No youtube for the rest of the day. It cant go on like this. I want to try to study a bit. I can call a friend. I can meditate, i can try journaling. I have to find healthier ways to deal with this situation. I dont want to escape reality anymore. Even if its shitty right now, it doesnt get better by escaping it. It will become worse.

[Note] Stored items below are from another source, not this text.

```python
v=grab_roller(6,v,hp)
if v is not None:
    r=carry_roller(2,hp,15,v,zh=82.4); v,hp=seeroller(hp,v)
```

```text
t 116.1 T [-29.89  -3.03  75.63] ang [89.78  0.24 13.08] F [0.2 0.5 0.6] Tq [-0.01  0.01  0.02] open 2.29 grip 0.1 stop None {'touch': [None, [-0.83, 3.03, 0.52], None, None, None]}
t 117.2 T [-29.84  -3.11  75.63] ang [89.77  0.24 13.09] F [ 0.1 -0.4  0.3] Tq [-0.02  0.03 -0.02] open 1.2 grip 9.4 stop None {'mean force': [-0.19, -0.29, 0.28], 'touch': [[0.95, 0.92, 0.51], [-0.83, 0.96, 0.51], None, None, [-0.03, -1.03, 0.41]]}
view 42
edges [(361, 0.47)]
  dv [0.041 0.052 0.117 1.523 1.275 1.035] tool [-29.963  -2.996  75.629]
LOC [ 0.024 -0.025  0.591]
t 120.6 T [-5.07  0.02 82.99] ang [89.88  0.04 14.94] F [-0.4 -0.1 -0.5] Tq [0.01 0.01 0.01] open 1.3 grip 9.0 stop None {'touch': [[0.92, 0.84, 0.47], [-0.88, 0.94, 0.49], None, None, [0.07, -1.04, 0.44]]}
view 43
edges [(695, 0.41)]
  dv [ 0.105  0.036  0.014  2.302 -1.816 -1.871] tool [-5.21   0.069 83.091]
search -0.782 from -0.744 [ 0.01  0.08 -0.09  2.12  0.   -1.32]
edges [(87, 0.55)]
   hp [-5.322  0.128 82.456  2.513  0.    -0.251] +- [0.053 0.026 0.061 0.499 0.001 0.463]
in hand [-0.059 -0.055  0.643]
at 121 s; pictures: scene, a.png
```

Edit: okay, thats good, i got myself a little bit out of the rut. I had a good practice session and just got some things straight in my head it feels like. I am also now much more motivated to work on other stuff, because of the success i had with my instrument practice. Overall i feel much better, much more fulfilled, confident and hopeful.
I want to install the habit, that i can use the internet for enjoyment purposes only after 8 pm to maybe 10 pm. Even writing this makes me a little nervous, so i think thats a good start. When i discover that i cant regulate myself i have to overthink this strategy. My thought process is, that internet really can have positive effects. But the dose makes the poison. If i am not able to control it and when it has negative consequences for me, then i may have to cut it out entirely. Lets see how it goes.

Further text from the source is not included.